Hollywood celebrities have adopted the quiet Prius as a kind of environmental badge of honor, while plenty of gas-guzzling Hummers continue to roar over the state's freeways where they are the object of envy and scorn.


California, which has paced the U.S. in implementing regulations to reduce greenhouse gas emissions linked to global warming, aims to promote the use of hydrogen fuel to reduce its dependence on oil while improving the environment.


The state's "hydrogen blueprint," one of Schwarzenegger's favorite programs, calls for up to 2,000 hydrogen vehicles and 100 refueling stations by 2010 at an estimated cost of $54 million.


The fuel outlets would be concentrated in San Diego, Los Angeles, the San Francisco Bay area and Sacramento.


Depending on the results of the first phase, California would aim for 20,000 hydrogen vehicles and 250 fuel stations.


GM is developing a demonstration car called the Sequel powered by a compressed hydrogen engine, said Al Weverstad, executive director of GM's Public Policy Center.


Weverstad said GM will complete its engineering analysis on hydrogen vehicles by 2010, but no timetable has been set for production and marketing programs.

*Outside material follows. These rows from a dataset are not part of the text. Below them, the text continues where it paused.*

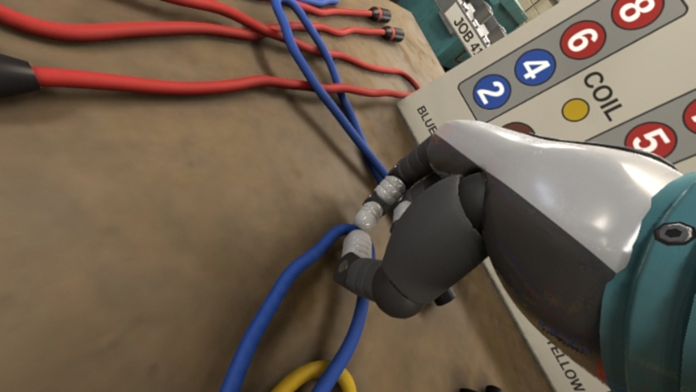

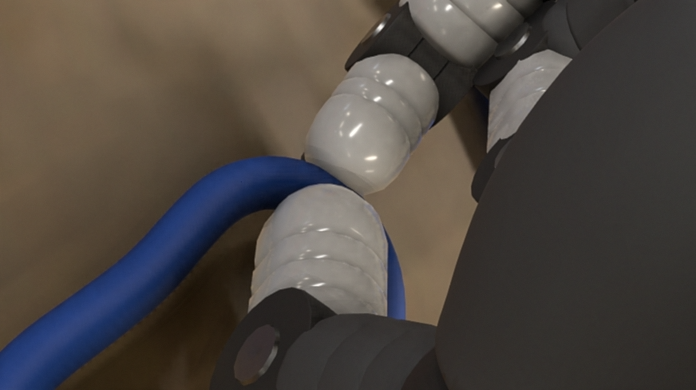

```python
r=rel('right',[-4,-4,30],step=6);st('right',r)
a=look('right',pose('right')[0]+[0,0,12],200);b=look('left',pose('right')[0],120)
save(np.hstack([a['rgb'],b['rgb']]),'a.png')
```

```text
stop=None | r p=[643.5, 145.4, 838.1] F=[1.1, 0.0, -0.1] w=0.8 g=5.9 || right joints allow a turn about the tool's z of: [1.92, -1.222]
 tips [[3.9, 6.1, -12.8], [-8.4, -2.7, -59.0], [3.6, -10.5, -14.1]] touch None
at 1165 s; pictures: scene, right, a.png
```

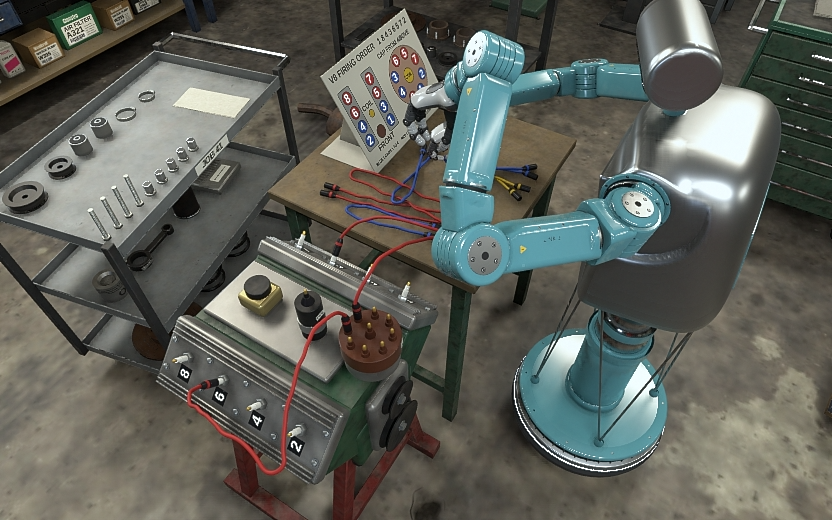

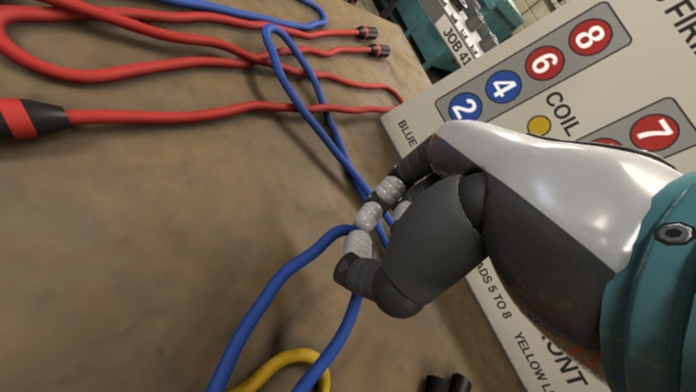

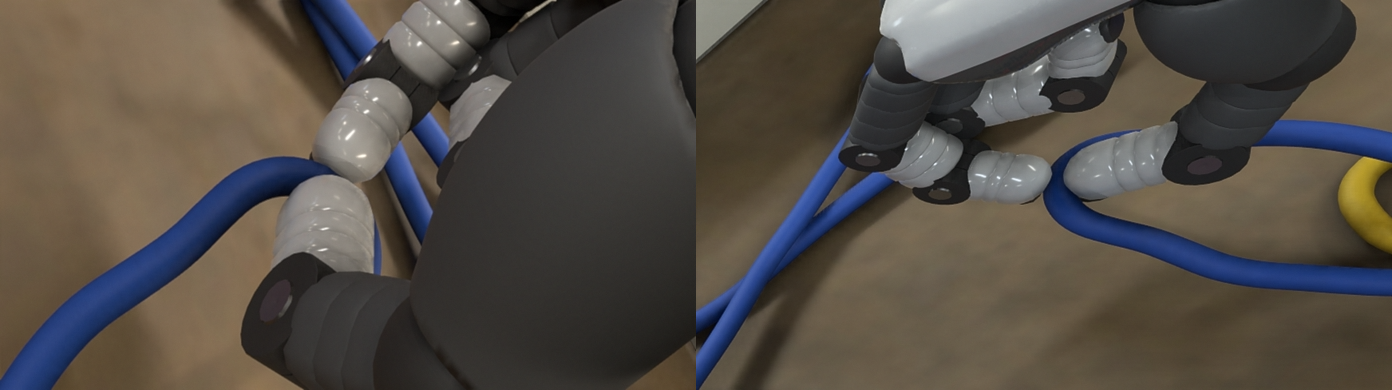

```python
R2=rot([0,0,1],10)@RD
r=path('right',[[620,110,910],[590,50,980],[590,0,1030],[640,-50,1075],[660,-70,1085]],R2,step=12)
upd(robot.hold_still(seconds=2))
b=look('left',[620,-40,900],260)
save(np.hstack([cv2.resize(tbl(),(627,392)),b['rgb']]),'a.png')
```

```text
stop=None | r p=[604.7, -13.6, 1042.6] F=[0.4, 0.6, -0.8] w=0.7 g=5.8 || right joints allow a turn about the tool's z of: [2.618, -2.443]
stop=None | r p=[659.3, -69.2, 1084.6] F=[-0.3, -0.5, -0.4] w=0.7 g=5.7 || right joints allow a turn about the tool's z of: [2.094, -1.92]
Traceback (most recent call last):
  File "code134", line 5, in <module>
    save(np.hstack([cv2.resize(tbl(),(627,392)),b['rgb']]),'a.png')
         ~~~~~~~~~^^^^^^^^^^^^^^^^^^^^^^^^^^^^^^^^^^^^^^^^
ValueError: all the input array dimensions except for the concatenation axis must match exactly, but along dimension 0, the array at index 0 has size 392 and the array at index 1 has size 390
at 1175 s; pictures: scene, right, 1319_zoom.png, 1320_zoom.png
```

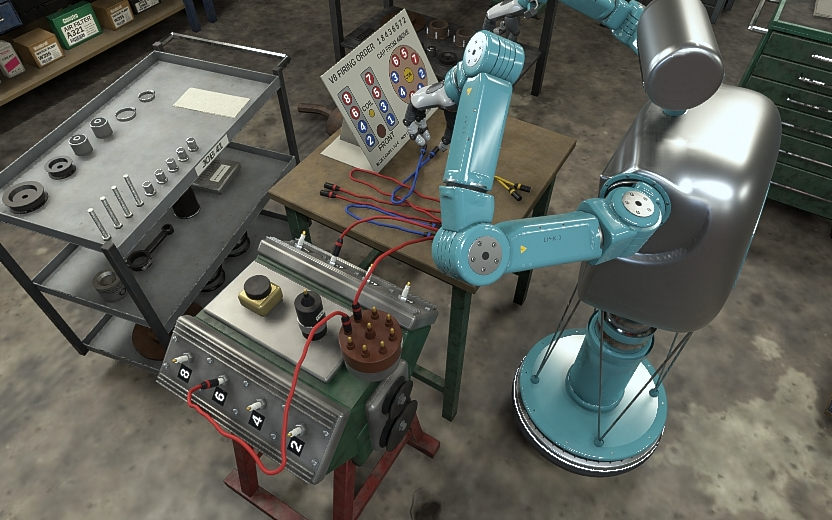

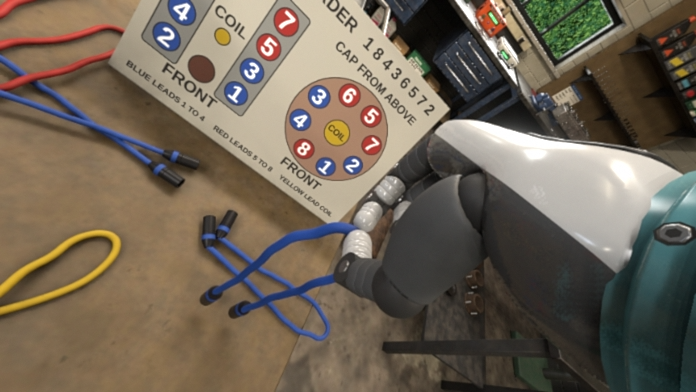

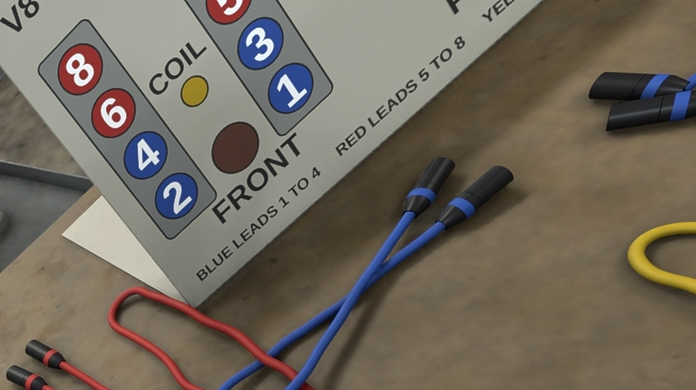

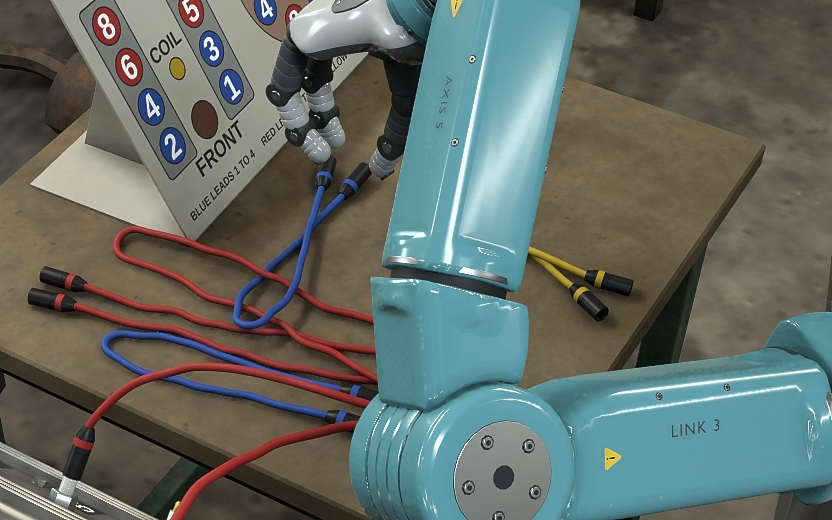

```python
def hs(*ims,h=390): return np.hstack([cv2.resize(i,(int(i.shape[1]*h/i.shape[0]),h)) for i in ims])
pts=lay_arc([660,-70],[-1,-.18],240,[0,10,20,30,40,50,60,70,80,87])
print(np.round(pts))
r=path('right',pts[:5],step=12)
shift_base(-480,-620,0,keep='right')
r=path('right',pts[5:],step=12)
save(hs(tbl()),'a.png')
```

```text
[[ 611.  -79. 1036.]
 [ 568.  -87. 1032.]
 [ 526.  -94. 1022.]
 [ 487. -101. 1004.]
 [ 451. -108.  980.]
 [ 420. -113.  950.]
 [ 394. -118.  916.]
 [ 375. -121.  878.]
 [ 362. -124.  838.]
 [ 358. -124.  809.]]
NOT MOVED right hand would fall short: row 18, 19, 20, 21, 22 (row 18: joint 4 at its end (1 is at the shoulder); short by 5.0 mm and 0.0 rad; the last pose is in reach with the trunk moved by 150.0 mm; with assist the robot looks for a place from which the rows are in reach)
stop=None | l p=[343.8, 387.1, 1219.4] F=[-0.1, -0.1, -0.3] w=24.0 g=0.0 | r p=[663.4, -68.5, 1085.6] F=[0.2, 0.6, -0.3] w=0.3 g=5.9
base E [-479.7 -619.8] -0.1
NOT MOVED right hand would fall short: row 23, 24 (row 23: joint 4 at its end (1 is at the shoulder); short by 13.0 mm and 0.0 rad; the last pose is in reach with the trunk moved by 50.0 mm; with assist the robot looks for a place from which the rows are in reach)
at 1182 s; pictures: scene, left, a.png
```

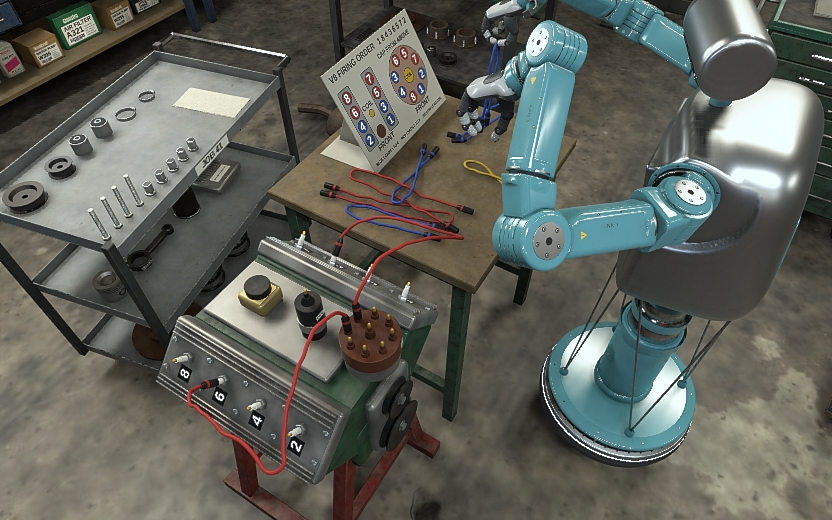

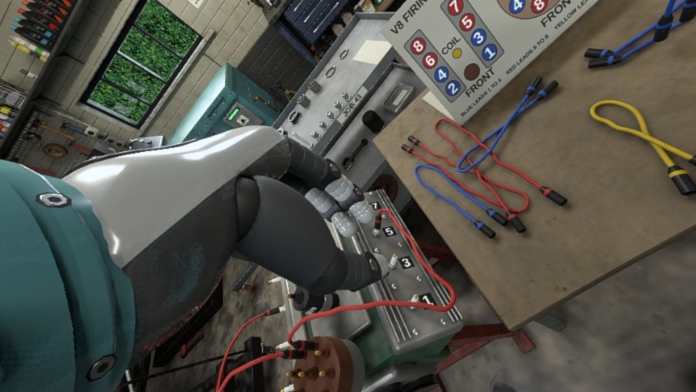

GM is concerned about development costs, he said, but added: "We are confident we will get there."


Honda has developed a hydrogen fuel cell demonstration car and also a car running on compressed natural gas that can be refueled at home.


Steve Ellis, manager of fuel cell marketing for Honda in California, said the company's strategy for lower-emission cars moves from high gasoline fuel economy to gasoline-electric hybrids to compressed gas to hydrogen fuel cell models.